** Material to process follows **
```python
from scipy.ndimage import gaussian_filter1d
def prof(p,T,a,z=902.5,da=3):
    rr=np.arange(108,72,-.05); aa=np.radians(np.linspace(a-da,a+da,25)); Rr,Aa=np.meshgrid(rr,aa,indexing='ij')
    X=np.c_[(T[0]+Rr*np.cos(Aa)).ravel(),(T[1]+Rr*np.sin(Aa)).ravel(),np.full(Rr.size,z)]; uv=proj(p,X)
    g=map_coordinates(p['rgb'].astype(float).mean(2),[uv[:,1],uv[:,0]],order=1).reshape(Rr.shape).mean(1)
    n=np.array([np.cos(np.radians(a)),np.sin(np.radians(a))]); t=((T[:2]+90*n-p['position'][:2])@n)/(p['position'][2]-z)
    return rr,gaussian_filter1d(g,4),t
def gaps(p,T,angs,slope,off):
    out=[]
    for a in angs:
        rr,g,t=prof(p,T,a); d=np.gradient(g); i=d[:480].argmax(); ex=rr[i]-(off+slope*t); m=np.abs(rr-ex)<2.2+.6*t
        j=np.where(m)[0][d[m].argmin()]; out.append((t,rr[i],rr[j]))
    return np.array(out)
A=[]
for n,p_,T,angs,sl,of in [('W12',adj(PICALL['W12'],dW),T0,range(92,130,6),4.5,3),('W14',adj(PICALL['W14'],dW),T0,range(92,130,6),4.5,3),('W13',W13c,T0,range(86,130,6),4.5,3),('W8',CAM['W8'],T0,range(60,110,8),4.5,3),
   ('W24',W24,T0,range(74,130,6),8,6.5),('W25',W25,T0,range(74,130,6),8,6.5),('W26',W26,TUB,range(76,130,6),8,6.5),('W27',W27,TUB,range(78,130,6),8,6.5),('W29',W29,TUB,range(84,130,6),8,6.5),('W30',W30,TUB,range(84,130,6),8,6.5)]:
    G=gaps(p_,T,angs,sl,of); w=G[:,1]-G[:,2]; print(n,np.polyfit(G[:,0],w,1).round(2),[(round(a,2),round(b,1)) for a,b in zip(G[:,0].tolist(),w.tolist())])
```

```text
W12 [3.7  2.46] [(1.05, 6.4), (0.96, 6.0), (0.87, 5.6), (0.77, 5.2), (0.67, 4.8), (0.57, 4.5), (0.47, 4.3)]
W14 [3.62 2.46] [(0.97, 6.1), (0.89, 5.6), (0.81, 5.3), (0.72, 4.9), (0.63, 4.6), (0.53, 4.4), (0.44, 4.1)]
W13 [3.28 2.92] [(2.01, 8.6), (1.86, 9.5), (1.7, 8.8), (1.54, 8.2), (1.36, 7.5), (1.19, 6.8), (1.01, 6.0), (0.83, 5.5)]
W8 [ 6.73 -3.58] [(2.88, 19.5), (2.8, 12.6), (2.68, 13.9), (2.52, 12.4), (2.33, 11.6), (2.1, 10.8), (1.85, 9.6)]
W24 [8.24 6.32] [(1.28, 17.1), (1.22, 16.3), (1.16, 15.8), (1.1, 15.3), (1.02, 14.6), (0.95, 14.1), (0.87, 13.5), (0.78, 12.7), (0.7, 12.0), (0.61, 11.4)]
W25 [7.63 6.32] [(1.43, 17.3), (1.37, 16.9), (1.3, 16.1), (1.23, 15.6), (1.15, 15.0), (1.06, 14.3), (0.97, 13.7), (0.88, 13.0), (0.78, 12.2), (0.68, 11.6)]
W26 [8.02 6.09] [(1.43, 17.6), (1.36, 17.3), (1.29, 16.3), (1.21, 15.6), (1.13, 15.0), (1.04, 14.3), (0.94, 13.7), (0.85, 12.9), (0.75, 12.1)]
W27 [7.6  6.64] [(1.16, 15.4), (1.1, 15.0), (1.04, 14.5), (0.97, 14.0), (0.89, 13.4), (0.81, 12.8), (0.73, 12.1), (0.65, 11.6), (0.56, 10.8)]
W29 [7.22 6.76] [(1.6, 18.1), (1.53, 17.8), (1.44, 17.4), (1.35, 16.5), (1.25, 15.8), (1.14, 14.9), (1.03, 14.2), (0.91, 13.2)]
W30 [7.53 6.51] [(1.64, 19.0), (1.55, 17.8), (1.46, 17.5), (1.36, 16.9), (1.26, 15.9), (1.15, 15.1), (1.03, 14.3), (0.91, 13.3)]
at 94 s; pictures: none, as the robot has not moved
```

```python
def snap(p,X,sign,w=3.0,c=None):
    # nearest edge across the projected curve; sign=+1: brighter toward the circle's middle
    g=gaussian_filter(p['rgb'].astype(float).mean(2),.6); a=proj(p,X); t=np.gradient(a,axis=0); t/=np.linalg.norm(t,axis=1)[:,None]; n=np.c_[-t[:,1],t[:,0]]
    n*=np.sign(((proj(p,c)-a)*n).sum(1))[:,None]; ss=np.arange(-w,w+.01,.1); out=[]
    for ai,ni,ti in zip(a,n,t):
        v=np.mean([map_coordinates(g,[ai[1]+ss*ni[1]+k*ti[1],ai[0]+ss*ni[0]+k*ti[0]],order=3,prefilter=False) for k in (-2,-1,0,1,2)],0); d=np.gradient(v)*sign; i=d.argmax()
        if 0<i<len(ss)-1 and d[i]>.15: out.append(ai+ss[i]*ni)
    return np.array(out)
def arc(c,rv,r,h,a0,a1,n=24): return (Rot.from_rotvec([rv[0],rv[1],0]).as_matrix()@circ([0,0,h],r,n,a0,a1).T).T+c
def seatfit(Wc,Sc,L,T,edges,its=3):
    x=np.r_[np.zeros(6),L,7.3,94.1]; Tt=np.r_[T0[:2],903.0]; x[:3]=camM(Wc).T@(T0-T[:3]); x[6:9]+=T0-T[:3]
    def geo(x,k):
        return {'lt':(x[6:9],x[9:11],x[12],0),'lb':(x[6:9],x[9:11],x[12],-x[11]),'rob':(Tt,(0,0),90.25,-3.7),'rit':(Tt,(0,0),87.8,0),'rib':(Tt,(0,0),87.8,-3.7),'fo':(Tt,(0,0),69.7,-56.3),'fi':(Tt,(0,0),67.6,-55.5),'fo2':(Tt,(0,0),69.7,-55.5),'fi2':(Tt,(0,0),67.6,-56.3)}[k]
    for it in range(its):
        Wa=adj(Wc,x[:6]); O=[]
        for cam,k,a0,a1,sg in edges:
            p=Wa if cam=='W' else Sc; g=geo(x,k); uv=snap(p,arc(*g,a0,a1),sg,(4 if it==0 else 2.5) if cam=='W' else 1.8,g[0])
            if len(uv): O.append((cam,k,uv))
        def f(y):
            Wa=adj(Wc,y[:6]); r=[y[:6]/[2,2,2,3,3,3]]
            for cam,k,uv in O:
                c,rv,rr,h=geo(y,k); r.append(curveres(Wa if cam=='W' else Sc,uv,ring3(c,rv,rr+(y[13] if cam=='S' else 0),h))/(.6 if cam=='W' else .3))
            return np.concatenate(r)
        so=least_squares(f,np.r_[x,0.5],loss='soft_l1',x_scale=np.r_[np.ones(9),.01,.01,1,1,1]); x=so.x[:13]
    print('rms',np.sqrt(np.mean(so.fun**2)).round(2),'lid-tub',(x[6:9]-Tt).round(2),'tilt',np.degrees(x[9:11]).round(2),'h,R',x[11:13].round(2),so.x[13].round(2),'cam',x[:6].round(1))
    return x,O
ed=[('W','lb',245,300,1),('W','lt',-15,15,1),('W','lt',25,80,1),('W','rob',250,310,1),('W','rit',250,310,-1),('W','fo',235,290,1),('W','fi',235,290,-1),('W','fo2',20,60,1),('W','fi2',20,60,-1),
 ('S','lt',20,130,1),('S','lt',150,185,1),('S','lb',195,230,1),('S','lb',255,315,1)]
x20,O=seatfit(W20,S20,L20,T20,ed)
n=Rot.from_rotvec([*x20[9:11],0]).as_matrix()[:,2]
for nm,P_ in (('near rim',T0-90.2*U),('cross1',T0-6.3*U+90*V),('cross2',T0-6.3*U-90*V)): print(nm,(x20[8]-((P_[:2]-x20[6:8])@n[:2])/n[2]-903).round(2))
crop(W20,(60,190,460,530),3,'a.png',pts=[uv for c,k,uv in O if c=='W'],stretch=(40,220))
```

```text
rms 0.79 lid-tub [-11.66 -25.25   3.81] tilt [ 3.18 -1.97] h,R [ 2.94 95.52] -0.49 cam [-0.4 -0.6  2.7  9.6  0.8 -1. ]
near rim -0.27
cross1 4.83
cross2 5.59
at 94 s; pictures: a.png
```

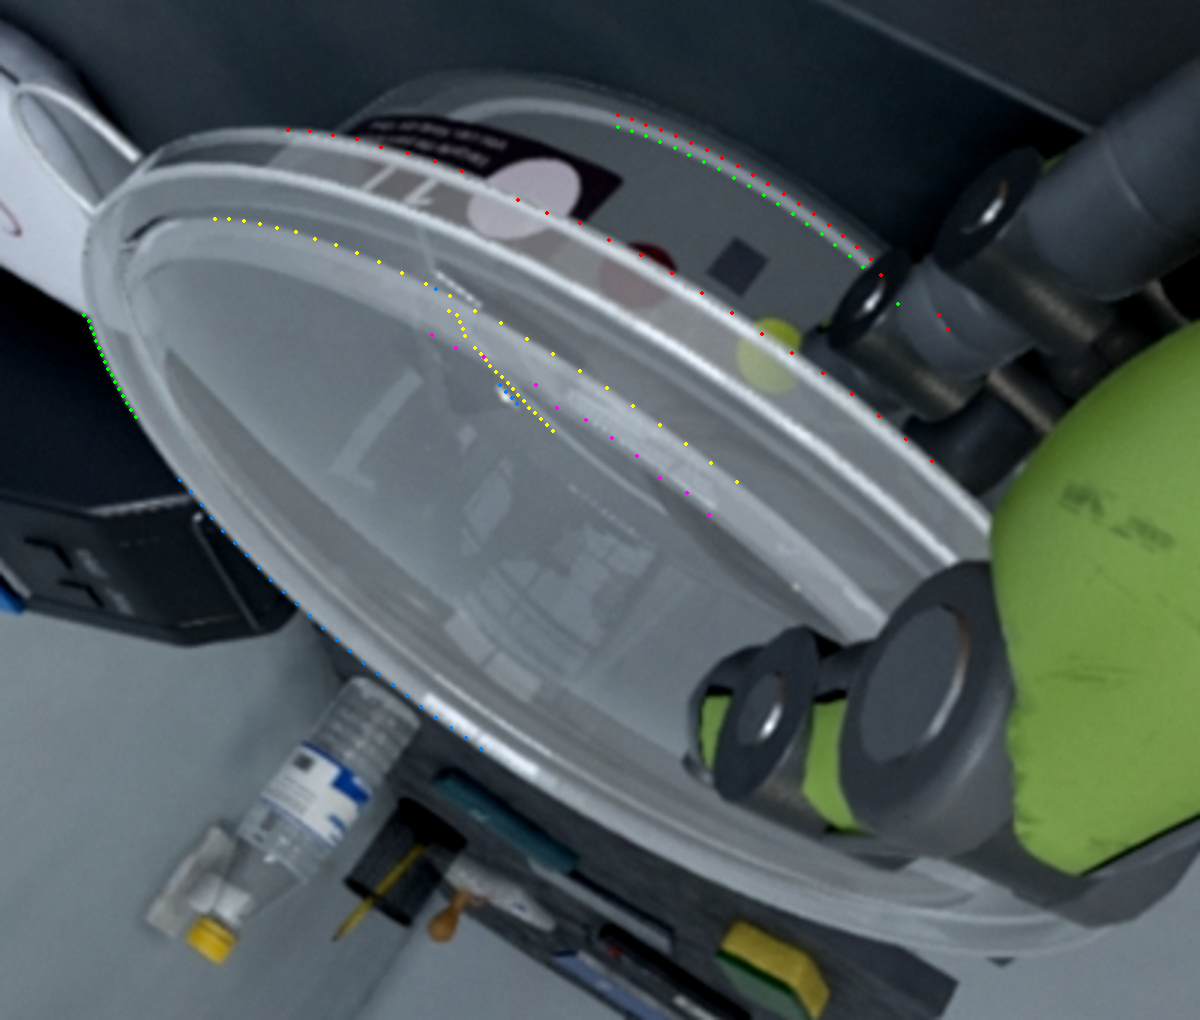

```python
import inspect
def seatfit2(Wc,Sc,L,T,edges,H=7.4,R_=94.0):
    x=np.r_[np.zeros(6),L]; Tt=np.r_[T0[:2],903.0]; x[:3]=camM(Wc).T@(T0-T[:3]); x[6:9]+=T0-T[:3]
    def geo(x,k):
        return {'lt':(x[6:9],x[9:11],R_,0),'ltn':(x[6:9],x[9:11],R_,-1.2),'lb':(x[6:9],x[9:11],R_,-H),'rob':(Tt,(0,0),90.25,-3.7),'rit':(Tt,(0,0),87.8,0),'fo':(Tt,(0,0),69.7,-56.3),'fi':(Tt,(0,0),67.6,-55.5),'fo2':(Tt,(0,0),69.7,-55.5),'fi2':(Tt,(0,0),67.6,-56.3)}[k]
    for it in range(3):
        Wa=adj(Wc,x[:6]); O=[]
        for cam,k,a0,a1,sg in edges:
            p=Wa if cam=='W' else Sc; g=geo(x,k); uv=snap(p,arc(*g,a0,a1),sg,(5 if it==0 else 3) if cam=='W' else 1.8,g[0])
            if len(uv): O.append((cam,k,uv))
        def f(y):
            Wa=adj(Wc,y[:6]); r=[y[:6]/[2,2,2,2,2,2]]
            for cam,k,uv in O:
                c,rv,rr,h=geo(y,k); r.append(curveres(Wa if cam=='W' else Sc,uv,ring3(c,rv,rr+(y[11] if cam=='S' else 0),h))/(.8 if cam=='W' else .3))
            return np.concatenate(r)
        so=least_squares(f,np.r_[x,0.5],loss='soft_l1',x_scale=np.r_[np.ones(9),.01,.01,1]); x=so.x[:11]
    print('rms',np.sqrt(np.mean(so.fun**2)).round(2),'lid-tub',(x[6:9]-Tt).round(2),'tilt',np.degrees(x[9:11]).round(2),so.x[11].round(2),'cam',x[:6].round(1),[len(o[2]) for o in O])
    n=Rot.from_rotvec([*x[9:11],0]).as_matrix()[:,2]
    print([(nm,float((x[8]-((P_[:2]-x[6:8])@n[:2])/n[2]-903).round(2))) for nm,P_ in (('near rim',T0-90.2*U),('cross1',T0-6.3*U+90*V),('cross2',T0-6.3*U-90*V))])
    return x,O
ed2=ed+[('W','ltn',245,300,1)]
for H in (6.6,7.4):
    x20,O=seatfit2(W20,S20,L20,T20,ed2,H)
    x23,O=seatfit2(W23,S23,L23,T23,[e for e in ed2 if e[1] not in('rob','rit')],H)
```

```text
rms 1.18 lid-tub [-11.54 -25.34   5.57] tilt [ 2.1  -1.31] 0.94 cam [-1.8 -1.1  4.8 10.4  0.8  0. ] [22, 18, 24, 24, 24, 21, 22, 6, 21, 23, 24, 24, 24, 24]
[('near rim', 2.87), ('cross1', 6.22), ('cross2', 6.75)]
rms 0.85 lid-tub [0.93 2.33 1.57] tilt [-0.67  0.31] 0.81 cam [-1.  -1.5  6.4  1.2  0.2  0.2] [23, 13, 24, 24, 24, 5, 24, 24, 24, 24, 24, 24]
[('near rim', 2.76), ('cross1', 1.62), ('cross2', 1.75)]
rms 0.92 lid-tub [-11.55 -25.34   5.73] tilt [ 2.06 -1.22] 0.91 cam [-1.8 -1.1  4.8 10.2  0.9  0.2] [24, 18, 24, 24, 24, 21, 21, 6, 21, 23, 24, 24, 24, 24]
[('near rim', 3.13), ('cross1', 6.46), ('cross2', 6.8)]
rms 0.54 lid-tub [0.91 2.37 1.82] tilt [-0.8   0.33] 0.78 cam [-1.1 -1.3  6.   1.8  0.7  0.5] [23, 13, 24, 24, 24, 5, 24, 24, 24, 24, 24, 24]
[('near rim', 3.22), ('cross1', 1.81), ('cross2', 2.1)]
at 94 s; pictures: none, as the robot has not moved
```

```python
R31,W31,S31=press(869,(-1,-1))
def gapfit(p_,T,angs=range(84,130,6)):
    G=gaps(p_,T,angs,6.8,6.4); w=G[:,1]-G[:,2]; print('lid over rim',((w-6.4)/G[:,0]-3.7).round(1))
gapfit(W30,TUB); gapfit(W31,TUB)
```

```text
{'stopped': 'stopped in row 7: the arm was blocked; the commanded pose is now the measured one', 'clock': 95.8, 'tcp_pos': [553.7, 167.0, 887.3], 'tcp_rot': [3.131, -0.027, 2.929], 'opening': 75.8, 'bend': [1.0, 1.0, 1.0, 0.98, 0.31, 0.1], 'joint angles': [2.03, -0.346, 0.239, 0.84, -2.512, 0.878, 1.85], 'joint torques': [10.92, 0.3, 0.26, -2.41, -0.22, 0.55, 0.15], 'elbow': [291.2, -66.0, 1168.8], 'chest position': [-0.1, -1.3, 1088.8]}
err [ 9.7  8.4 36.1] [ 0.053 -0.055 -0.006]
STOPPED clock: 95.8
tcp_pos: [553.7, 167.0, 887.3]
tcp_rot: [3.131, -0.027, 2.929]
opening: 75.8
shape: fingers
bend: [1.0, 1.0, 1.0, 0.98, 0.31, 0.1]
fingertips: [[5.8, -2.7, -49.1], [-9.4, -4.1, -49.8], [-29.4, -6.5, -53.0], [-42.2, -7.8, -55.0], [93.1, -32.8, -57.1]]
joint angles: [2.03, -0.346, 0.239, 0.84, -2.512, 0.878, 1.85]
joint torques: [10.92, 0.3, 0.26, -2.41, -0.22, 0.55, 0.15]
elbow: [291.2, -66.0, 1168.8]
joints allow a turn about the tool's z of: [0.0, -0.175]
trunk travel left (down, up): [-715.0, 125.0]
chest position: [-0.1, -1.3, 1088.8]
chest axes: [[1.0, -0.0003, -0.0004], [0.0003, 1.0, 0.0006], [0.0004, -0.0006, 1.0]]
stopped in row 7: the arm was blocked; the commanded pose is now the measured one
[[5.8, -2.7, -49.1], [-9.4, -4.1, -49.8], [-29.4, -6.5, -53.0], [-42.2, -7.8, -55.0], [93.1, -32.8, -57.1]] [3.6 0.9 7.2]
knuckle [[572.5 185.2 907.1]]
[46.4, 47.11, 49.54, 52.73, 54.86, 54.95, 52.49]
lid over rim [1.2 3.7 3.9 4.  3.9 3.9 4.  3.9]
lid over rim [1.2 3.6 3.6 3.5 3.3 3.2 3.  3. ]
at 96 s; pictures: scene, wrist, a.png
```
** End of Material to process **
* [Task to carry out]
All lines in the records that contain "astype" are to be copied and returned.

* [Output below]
    g=map_coordinates(p['rgb'].astype(float).mean(2),[uv[:,1],uv[:,0]],order=1).reshape(Rr.shape).mean(1)
    g=gaussian_filter(p['rgb'].astype(float).mean(2),.6); a=proj(p,X); t=np.gradient(a,axis=0); t/=np.linalg.norm(t,axis=1)[:,None]; n=np.c_[-t[:,1],t[:,0]]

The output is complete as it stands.